Pemandangan di sekitar dermaga Merak dan Bakauheni biasa diikuti dengan perpisahan-perpisahan, diikuti oleh aroma khas lautan yang langsung bermuara pada Laut Jawa dan Samudera Hindia, keindahan pemandangan alam yang masih belum terjamah dari pulau-pulau kecil di sekitarnya, serta gugusan Anak Gunung Krakatau di tengahnya. Saya tidak pernah bosan bepergian melalui jalur laut, karena setiap perjalanannya memberikan nuansa yang baru dan selalu ada pengalaman yang berbeda-beda pula.

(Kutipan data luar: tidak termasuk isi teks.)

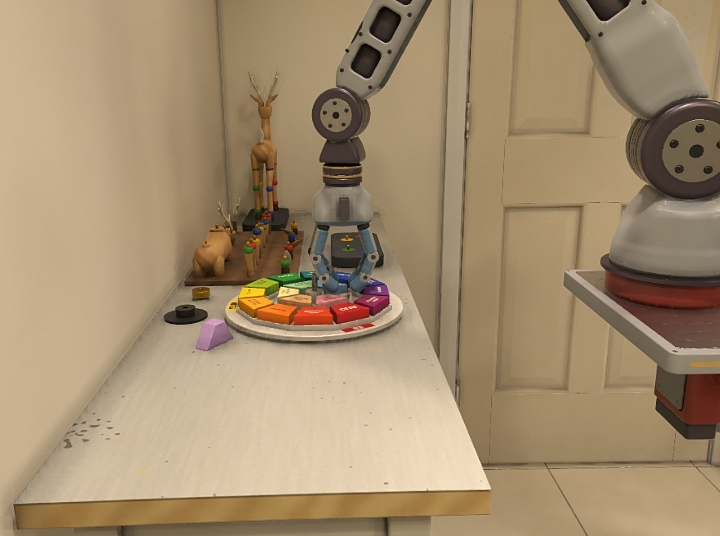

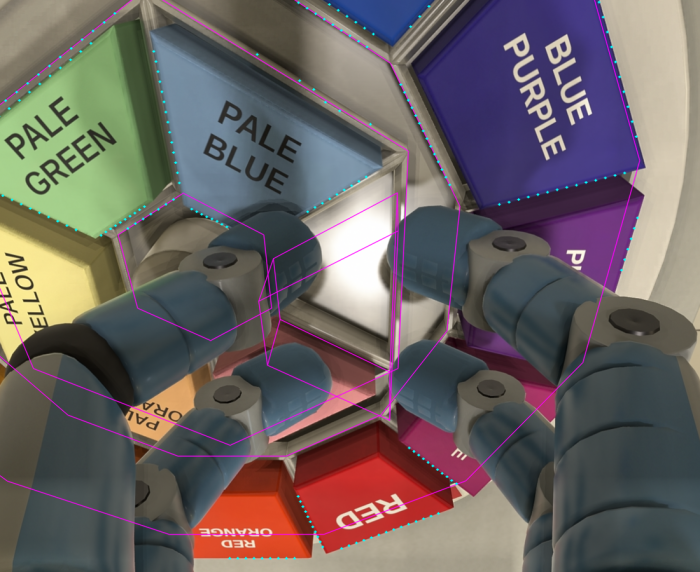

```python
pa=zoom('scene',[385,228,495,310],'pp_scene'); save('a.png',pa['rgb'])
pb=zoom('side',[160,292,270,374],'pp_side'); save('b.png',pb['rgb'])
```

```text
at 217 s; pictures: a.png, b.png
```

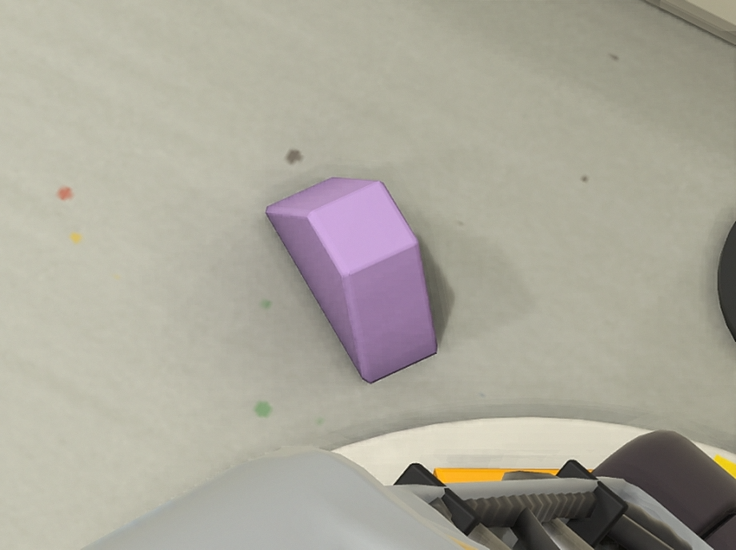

#AsyiknyaNaikFerry adalah suasana yang selalu berbeda di setiap kapalnya, baik awak kapal maupun menu jualan di dalamnya. Pilihan kelas di dalam badan kapal pun bervariasi. Tidak semua bentuk dan jenis Kapal Ferry itu sama. Diantara Kelas Bisnis dan Ekonomi, terkadang ada pilihan Kelas Lesehan segala. Sangat cocok bagi yang akan melakukan perjalanan jauh lintas Jawa/Sumatera dan butuh istirahat lebih nyaman.

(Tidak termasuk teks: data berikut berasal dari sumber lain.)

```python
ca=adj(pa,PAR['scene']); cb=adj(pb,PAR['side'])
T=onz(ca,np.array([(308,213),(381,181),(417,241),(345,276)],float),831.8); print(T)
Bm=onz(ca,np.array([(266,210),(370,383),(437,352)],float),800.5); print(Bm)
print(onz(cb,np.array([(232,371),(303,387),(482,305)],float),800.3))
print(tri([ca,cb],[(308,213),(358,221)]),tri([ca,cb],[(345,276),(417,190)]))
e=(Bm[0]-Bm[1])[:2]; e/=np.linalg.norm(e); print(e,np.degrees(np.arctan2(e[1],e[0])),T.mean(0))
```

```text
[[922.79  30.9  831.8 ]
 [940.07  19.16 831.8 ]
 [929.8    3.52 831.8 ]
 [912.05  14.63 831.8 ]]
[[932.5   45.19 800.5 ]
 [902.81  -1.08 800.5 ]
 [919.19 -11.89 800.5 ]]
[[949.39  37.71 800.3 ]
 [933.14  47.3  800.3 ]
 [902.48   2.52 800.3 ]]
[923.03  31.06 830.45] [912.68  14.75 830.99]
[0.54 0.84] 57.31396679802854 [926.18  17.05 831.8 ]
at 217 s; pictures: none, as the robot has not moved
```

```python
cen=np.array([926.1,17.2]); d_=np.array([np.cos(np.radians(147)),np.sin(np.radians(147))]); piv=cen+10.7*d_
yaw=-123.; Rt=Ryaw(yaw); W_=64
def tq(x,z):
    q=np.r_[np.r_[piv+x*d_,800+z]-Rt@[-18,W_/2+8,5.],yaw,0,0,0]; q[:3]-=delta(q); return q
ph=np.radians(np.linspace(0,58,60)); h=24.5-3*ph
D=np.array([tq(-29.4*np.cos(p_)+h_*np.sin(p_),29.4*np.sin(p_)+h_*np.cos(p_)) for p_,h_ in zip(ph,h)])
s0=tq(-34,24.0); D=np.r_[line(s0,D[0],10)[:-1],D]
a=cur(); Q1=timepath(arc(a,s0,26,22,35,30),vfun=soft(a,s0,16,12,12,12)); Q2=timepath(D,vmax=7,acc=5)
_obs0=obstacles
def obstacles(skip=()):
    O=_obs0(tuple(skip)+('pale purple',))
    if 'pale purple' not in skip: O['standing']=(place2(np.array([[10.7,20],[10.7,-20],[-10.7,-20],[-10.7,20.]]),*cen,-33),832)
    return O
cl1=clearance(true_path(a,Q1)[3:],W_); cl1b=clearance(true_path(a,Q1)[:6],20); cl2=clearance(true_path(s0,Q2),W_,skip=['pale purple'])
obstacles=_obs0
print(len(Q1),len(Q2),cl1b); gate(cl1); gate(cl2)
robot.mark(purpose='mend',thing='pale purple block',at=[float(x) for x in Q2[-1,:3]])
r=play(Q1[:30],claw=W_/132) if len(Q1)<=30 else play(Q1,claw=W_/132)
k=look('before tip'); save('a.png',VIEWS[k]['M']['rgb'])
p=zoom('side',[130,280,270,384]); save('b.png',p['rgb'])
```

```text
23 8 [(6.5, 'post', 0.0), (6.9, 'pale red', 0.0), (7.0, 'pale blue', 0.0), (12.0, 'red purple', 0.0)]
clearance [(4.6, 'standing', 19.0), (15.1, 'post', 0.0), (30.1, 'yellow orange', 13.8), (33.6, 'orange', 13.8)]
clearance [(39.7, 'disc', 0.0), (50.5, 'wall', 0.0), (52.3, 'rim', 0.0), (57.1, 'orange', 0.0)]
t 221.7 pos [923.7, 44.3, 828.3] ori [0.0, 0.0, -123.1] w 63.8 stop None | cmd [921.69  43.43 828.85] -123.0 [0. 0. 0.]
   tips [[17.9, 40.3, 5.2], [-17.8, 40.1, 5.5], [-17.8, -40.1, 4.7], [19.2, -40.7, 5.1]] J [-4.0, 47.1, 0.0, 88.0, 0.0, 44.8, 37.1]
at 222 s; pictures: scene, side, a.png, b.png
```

Sekarang ini, sesudah merantau ke ibukota Jakarta, saya selalu menyempatkan diri untuk pulang kembali ke kampung halaman di Sumatera. Walaupun di era yang serba digital ini, semua serba cepat dan mudah, semua orang berbondong-bondong naik pesawat terbang. Namun bagi saya, momen naik Kapal Ferry tetaplah yang selalu saya nantikan. Klasik tetapi asyik. Bagi saya, setiap mil perjalanan yang ditempuh sangatlah berarti, mereka mempunyai ceritanya sendiri-sendiri. Saya selalu tidak sabar kembali ke rumah, menikmati pantai-pantai di pesisir Sumatera, yang kini mulai banyak di eksplor oleh para pelancong domestik maupun mancanegara.

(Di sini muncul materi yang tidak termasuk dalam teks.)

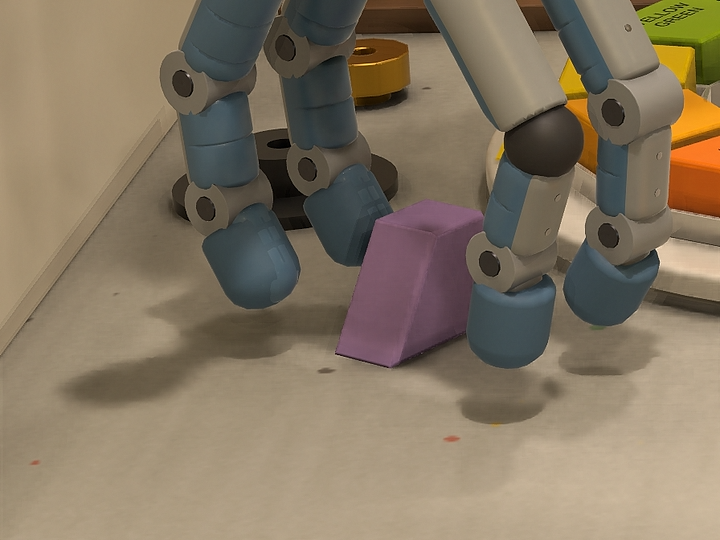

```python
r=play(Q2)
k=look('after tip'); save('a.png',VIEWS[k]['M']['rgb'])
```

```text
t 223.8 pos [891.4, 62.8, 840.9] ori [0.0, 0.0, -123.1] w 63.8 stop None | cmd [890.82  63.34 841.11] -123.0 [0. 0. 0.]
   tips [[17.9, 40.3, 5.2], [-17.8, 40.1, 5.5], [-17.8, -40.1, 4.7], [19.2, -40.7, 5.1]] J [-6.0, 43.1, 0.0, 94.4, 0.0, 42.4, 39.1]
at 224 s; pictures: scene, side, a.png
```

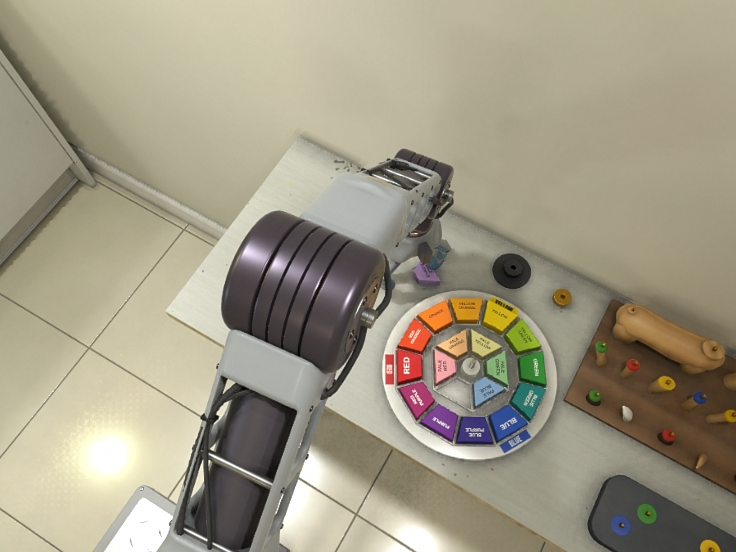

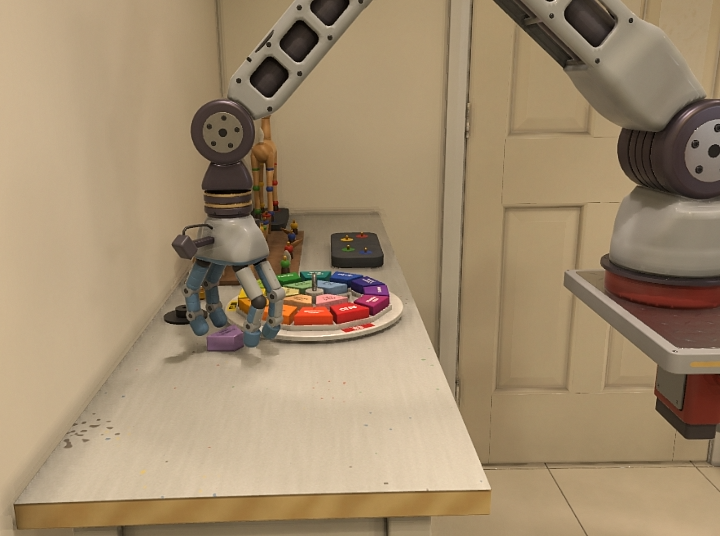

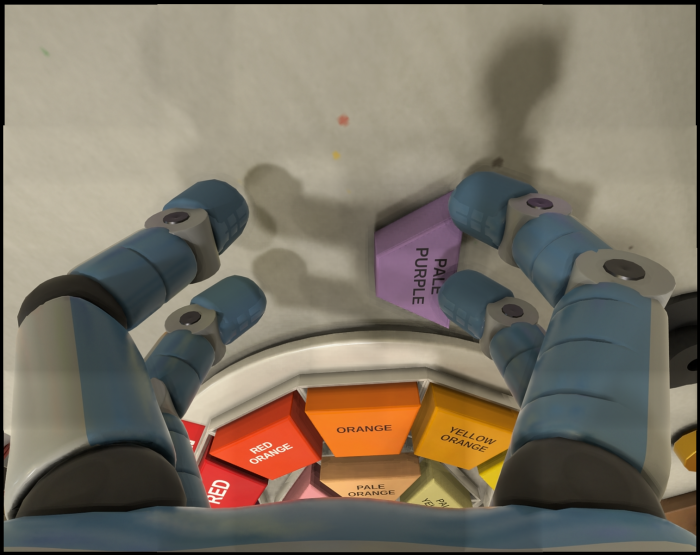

Kadangkala ketika perjalanan dilakukan pada senja hari, kita bisa sambil melihat sunset di pinggir dek kapal. Suasana yang damai sekaligus romantis, yang pastinya jarang ditemui di tengah kota besar. Keindahan matahari berada di ujung cakrawala, berikut kemilaunya hamparan laut yang menjadi berwarna jingga keemasan. Benar-benar pesona yang luar biasa, mengingat bahwa kami bukan dalam perjalanan liburan, namun sangat menghibur.

Bila perjalanan di lakukan pada pagi atau siang hari, jika beruntung kita dapat melihat lumba-lumba bermain dan berloncatan mengikuti lajunya kapal, seolah-olah mengajak untuk bermain dan berlomba adu cepat.
Bahkan jika melakukan perjalanan malam hari, walaupun hari telah gelap dan pemandangan laut tidak begitu kelihatan jelas, kita masih bisa merasakan semilir angin laut serta gemerlap lampu-lampu di sekeliling pulau, jauh di seberang, yang terlihat berupa titik-titik terang berwarna-warni.


Saya tahu, bukan hanya saya seorang yang memiliki kenangan tentang pulang ke kampung halaman. Setiap orang pasti punya ceritanya masing-masing.
Bagi kami, para perantau yang berada jauh dari rumah, ingin selalu kembali ke pelukan Ibu. Seperti pelari yang tetap berada di jalur trek nya, seperti pemain musik kembali pada nada-nada, petani kembali pada rumahnya setelah seharian bekerja di sawah. Ya, ada sisi romantisme yang mampu mengarahkan imajinasi liar kami di sepanjang perjalanan laut yang ditempuh selama 2 jam tersebut.

Bagaimanapun, kembali dan pulang ke sisian laut merupakan hal yang selalu ditunggu-tunggu. Kembali pada kapal-kapal dan perahu yang membesarkan saya, menerjang ombak dan gugusan pulau-pulau, bahkan yang sudah mengajarkan saya kerasnya kehidupan.

Seperti inilah rasa 'pulang' itu seharusnya.